A new report by the Joint United Nations Programme on HIV/AIDS (UNAIDS) and the World Health Organization (WHO) estimates that the global prevalence of HIV, the proportion of the world’s population infected with the virus that can lead to AIDS, has levelled off.

However, the total number of people living with HIV continues to increase because the world’s population is increasing and people with HIV are living longer. The report estimates 33.2 million people worldwide are living with HIV in 2007.

Improved epidemiological data and estimating methods have improved analysts’ understanding of the global HIV situation, leading to substantial revisions in estimates compared to previous figures, said a statement issued on the WHO website earlier today, 20th November. Last year the total number of people living with HIV was estimated to be 39.5 million.

The new figures mostly reflect the revision of estimates in India after what has been described as “an intensive reassessment of the epidemic in that country”. Together with reassessments of estimates for the five sub-Saharan African countries of Angola, Kenya, Mozambique, Nigeria, and Zimbabwe, the revised figures for India account for 70 per cent of the reduction in estimated HIV prevalence from 2006 to 2007.

UNAIDS Executive Director Dr Peter Piot said:

“These improved data present us with a clearer picture of the AIDS epidemic, one that reveals both challenges and opportunities.”

“Unquestionably, we are beginning to see a return on investment; new HIV infections and mortality are declining and the prevalence of HIV levelling. But with more than 6,800 new infections and over 5,700 deaths each day due to AIDS we must expand our efforts in order to significantly reduce the impact of AIDS worldwide,” he added.

The global incidence rate of HIV, that is the number of people newly infected every year, is now estimated to have peaked toward the end of the 1990s at over 3 million. The estimate for 2007 is 2.5 million, which, as Piot pointed out, represents more than 6,800 new infections a day.

Experts suggest this reflects not only the result of HIV prevention campaigns, but the natural course of epidemics.

The number of people dying from AIDS and related illnesses has also gone down in the last two years, partly because antiretroviral therapy improves survival. However, globally, AIDS remains one of the leading causes of death, and in Africa it is still the number 1 killer. 2.1 million people will have died of AIDS in 2007, suggests the report.

Within Africa, there were an estimated 1.7 million new HIV infections in the sub-Saharan region in 2007, which is significantly lower than the 2001 estimate. However, the region is still severely affected and is home to an estimated 22.5 million people infected with HIV, representing 68 per cent of the total global number. Nearly one third of the world’s total HIV infections and AIDS related deaths occur in eight countries in sub-Saharan Africa.

In Eastern Europe and Central Asia, the number of people living with HIV has increased by over 150 per cent since 2001, from 630 thousand to 1.6 million in 2007.

UNAIDS and WHO explained in their joint statement that the estimates in the new report reflect improvements in the way data from each country is collected and analysed, as well as a better understanding of how HIV develops and spreads. They said “This information is vital in helping countries understand their epidemics and respond to them more effectively.”
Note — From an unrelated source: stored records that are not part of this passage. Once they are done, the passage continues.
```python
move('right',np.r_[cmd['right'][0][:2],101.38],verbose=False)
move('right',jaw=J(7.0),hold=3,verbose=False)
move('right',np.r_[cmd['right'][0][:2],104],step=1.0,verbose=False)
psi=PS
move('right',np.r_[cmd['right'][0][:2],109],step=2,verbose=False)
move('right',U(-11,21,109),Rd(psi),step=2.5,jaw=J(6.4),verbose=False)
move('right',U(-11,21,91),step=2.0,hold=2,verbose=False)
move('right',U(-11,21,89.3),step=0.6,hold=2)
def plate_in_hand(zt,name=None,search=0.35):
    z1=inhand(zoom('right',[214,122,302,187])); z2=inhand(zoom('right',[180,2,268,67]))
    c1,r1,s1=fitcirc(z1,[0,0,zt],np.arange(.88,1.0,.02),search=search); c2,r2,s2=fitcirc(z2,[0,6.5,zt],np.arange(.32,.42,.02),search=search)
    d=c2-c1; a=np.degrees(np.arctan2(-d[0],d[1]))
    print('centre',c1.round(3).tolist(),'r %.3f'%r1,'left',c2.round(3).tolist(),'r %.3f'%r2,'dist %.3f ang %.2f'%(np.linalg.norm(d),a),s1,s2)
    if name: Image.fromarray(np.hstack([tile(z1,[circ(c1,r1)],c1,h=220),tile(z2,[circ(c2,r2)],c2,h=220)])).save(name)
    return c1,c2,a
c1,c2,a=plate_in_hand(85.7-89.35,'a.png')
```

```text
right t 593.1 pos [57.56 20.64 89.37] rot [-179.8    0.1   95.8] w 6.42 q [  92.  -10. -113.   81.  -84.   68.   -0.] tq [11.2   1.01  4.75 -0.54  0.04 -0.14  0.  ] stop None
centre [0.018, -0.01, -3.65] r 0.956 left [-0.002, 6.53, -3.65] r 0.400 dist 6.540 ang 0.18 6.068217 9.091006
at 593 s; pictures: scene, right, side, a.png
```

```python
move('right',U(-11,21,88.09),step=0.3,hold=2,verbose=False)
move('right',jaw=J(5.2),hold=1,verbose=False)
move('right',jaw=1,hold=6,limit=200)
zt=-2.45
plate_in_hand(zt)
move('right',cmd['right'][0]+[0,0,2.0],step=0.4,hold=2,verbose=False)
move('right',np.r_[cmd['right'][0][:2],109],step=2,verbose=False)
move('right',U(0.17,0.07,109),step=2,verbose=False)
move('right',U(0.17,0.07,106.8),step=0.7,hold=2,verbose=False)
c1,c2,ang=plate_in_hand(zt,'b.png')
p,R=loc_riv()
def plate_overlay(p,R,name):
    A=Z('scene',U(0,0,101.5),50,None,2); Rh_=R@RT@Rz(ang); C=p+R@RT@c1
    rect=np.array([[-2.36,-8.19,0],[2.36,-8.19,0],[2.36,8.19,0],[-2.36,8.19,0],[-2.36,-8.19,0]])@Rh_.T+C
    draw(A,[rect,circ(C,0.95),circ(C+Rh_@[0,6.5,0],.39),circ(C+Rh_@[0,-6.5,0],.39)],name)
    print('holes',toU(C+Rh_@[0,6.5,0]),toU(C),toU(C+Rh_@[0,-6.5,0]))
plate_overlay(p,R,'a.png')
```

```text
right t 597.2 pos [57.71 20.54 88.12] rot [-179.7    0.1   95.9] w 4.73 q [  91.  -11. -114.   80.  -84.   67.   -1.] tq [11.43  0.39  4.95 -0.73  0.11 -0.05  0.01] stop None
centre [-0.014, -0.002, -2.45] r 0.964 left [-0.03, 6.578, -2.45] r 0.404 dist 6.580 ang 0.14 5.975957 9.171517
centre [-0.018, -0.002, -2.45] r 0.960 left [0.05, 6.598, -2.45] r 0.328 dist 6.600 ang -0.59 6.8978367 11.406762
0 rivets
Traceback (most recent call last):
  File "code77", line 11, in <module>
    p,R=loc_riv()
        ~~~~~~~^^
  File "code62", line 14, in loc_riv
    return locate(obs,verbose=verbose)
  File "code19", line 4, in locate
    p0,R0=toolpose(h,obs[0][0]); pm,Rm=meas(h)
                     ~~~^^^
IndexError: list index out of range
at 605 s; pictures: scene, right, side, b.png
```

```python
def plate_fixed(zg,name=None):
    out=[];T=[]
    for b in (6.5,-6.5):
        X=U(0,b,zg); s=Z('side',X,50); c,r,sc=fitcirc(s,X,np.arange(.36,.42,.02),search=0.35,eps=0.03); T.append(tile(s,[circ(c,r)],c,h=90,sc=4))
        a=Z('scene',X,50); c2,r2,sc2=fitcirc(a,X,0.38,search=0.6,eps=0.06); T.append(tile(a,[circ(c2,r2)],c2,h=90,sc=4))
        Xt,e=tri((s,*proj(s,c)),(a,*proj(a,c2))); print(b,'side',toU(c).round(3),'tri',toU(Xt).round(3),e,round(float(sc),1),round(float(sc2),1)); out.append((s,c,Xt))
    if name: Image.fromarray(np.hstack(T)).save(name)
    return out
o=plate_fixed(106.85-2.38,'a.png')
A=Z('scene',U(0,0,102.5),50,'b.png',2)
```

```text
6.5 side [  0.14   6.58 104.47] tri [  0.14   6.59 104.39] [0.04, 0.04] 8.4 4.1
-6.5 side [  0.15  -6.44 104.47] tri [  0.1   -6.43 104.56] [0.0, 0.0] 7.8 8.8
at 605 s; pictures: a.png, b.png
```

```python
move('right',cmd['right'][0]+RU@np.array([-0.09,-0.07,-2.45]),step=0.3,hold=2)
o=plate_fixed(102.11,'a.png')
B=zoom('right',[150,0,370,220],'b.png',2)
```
Data collection and analysis methods have improved most significantly in sub-Saharan Africa and Asia, and 30 countries in other African regions have carried out population based household surveys, which have helped to improve estimates for countries with similar epidemics but no household survey data to go on.

WHO’s HIV/AIDS Director Dr Kevin De Cock said that reliable data was essential to providing an effective response to the HIV/AIDS epidemic but that:

“While these new estimates are of better quality than those of the past, we need to continue investing more in all countries and all aspects of strategic information relating to health.”

While praising the improved quality of the epidemiological data used by UNAIDS and WHO, Ron Brookmeyer, Professor of Biostatistics and Chair of the Master of Public Health Program, The Johns Hopkins Bloomberg School of Public Health, said there was still further to go:

“Nevertheless, there is a need to further improve the representativeness of the underlying data. There is a need to expand disease surveillance systems to better track the sub-epidemics in risk populations within each country.”

UNAIDS and WHO representatives stressed that while the figures appear to be improving, there was still an urgent need for action and funds to ensure every single human being in the world had access to HIV prevention, treatment, care and support.